Will: This maybe isn't about Eli as much as it's about me but oh well. I am so thankful for Will. I definitely don't spend a ton of time waxing poetic about him on social media because I generally think people who do that are trying to make up for something, but that's just me. And I'm not trying to brag with any of this, but it is what it is. I know people are more likely to divorce after a traumatic event (such as a disabled child), and that divorce rates are higher in high school sweetheart couples, but our marriage has never been shaky throughout this experience. We've been asked about it (by our therapists and by psychologists at the hospital who are there for parent support) and I think it's a question that is almost surprising to us because it's just not something we think about. We definitely fight  (I mean, if you're reading this you probably know me, so...), but when it comes to the big things like Eli's healthcare decisions, decisions about future children, what would happen to Eli if we both died...we are either on the same page or we understand where the other is coming from. I think we clung to each other more than usual in the really tough times when things surrounding Eli were uncertain. But I think after Will's mom died we decided we were going to be together and if we could make it through that terrible experience, we could make it through anything. Most of the time I feel like we haven't been married all that long (because we haven't...) but then I think about how many people we know who have been married and divorced since we got married, and I'm pretty proud of us. I drive him crazy because I'm obsessed with the movie The Way We Were but I really do relate us to the characters of Hubbell and Katie so much. Except we don't break up in the end. I am EXTRA in everything I do and feel, and Will is steady in everything he does. He is absolutely the calm to my storm and I couldn't make it through everything without him.
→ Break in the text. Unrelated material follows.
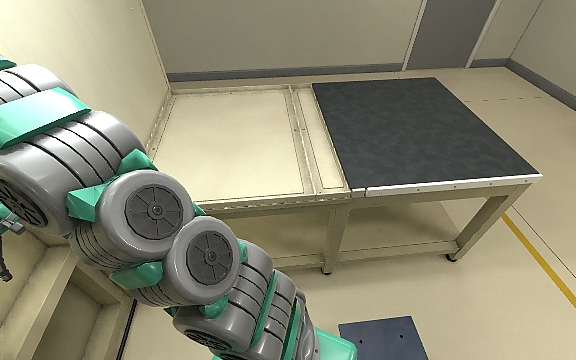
God: I won't lie here. I've spent a lot of time mad at God for allowing this to happen to us and I'm still not over it, but I also try to recognize the things that have been fortuitously placed in our lives that make it easier. The people in our lives, as I've mentioned. We live in Dallas with access to amazing doctors and hospitals. If it's really necessary we have the means to travel to seek out specialists for Eli, and with my parents behind us we know Eli will never go without anything he needs, which is a luxury few people in our situation have. We have the intelligence and education to understand Eli's diagnosis in a pretty in-depth way. We have the job flexibility to go to most of his appointments with him. And frankly we live in a developed nation in the 21st century. It is never lost on me that if he had been born 100 years earlier, Eli would most likely be dead. If we were in a third world country right now...Eli probably would have died as a baby. And say what you will about Obamacare (but not to me...read my last blog post and thanks for coming to my Ted talk, byeee) but Eli was born after pre-existing condition coverage and no lifetime limit mandates came into play and I will be grateful for that forever (unless those get taken away, in which case I will NEVER stop fighting for those things to be reinstated). If Eli had been born in 2012 the KCS2 gene wouldn't have been isolated yet and we might still be living in undiagnosed hell. I guess what I'm trying to say is...I'm still pretty pissed but I recognize the blessings that have come our way as well.




I don't have a good way to end this besides saying there are probably plenty of things and people I forgot but I tried. This writing is probably crap because I'm extremely tired by now. Have a good Thanksgiving.